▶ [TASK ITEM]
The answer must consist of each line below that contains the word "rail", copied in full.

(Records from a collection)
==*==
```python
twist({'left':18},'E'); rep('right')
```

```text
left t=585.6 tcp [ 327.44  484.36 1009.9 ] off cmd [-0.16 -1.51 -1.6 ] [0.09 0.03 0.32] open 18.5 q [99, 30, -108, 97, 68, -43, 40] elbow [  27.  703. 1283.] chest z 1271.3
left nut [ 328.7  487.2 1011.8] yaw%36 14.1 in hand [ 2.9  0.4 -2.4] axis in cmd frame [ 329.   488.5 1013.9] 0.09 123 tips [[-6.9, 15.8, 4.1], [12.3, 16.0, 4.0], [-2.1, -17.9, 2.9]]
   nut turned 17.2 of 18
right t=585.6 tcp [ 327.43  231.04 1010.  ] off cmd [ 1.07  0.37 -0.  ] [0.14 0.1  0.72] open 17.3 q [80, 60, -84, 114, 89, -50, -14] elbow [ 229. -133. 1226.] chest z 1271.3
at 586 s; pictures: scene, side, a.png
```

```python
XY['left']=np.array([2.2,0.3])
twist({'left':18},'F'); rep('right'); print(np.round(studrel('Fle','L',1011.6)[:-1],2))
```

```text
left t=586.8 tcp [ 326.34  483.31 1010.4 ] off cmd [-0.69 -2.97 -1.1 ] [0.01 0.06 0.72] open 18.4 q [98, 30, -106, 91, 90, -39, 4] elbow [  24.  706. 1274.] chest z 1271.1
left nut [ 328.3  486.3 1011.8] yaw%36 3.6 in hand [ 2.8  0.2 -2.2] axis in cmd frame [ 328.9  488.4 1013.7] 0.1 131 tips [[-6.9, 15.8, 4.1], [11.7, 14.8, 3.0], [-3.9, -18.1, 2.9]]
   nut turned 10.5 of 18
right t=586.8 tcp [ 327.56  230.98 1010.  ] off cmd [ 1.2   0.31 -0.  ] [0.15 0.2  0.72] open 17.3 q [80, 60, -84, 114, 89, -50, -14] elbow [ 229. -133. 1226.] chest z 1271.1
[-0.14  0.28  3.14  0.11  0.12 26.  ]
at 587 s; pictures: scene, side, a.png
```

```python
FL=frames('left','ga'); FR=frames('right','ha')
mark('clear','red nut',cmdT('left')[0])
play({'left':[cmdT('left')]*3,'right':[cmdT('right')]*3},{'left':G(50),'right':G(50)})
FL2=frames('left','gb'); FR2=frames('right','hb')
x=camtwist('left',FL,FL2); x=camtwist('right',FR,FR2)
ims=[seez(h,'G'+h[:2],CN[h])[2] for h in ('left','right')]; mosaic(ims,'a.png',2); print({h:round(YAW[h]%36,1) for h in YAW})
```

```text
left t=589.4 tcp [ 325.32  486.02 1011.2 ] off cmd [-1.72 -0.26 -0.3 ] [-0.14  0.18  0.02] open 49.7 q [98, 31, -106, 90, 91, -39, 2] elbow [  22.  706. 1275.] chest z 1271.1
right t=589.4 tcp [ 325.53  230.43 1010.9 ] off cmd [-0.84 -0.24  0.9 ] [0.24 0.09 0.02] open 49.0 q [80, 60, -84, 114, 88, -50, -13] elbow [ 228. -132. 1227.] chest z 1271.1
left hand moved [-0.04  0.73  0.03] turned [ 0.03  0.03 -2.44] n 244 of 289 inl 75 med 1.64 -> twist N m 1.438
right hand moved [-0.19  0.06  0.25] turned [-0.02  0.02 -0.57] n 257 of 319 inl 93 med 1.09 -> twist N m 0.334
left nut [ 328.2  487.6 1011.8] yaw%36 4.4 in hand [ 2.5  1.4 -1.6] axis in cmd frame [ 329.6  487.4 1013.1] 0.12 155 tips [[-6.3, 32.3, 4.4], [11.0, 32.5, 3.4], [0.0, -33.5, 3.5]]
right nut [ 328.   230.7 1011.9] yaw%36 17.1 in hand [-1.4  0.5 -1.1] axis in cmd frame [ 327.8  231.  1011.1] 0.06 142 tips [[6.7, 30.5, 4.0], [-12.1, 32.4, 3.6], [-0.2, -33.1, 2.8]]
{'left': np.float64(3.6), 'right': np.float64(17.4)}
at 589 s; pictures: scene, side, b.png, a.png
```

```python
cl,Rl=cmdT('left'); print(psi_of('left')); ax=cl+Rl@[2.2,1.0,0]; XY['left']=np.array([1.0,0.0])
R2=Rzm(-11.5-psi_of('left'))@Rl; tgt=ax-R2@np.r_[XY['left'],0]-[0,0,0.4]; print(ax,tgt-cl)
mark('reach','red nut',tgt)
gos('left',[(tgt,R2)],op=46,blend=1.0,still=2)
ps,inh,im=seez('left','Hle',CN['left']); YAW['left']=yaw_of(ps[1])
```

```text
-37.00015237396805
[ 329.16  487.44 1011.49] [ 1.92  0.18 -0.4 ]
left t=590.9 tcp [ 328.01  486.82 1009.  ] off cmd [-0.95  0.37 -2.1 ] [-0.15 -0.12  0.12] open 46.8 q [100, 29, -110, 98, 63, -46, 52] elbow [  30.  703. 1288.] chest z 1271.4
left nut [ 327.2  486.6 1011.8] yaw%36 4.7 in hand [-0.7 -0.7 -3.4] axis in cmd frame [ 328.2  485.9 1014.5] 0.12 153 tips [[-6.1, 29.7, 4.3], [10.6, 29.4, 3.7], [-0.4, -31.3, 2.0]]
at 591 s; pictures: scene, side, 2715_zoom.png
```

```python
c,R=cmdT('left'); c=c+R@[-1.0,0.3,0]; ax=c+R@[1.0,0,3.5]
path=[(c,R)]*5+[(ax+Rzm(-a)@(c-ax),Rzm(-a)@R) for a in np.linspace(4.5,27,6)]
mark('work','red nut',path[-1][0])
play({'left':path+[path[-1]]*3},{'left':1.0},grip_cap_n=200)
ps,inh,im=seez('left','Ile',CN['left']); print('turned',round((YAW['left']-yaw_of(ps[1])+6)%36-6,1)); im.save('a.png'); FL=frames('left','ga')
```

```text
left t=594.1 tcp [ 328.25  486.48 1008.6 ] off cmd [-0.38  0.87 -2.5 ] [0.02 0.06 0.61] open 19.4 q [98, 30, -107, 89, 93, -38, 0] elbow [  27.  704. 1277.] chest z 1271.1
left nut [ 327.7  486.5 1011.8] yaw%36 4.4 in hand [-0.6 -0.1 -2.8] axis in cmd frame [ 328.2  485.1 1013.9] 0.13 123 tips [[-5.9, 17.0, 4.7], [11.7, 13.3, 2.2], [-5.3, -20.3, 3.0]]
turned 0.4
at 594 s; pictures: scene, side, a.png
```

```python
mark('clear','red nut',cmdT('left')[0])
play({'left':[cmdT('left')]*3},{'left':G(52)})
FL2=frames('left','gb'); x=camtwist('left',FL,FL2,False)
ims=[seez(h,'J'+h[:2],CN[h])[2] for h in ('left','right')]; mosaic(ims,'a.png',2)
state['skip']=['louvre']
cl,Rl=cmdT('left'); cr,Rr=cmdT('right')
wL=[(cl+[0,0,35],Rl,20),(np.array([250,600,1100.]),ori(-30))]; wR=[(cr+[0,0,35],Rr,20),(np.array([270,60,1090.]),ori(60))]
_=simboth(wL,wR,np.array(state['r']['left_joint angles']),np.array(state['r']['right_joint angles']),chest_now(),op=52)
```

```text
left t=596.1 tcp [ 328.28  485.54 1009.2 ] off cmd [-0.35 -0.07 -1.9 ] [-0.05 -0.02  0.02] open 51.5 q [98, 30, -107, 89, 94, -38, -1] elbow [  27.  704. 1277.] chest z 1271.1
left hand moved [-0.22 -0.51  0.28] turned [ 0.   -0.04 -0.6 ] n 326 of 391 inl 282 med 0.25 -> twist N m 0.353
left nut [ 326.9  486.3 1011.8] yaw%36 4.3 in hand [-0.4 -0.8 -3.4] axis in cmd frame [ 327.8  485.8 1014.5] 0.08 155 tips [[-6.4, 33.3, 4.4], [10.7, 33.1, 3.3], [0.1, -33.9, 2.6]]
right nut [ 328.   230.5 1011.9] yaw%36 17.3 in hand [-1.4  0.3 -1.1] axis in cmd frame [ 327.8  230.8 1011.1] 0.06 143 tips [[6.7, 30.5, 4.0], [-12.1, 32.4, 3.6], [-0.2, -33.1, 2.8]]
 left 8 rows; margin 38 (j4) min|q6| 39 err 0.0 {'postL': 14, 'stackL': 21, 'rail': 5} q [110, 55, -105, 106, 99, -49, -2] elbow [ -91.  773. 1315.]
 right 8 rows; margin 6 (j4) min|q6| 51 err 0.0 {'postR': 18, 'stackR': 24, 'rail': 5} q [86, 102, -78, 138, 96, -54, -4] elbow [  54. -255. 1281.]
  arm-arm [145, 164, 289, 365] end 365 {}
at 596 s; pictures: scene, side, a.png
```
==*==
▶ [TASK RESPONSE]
 left 8 rows; margin 38 (j4) min|q6| 39 err 0.0 {'postL': 14, 'stackL': 21, 'rail': 5} q [110, 55, -105, 106, 99, -49, -2] elbow [ -91.  773. 1315.]
 right 8 rows; margin 6 (j4) min|q6| 51 err 0.0 {'postR': 18, 'stackR': 24, 'rail': 5} q [86, 102, -78, 138, 96, -54, -4] elbow [  54. -255. 1281.]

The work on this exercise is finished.